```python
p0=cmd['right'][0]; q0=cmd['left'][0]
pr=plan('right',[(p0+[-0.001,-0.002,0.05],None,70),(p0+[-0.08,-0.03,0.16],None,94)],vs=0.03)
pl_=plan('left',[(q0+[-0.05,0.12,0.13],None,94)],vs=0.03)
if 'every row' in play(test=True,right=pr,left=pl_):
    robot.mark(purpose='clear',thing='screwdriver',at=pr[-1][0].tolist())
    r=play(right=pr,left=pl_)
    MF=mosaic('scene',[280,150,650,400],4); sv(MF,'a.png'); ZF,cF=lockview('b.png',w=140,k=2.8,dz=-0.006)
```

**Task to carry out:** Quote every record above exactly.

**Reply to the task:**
```python
p0=cmd['right'][0]; q0=cmd['left'][0]
pr=plan('right',[(p0+[-0.001,-0.002,0.05],None,70),(p0+[-0.08,-0.03,0.16],None,94)],vs=0.03)
pl_=plan('left',[(q0+[-0.05,0.12,0.13],None,94)],vs=0.03)
if 'every row' in play(test=True,right=pr,left=pl_):
    robot.mark(purpose='clear',thing='screwdriver',at=pr[-1][0].tolist())
    r=play(right=pr,left=pl_)
    MF=mosaic('scene',[280,150,650,400],4); sv(MF,'a.png'); ZF,cF=lockview('b.png',w=140,k=2.8,dz=-0.006)
```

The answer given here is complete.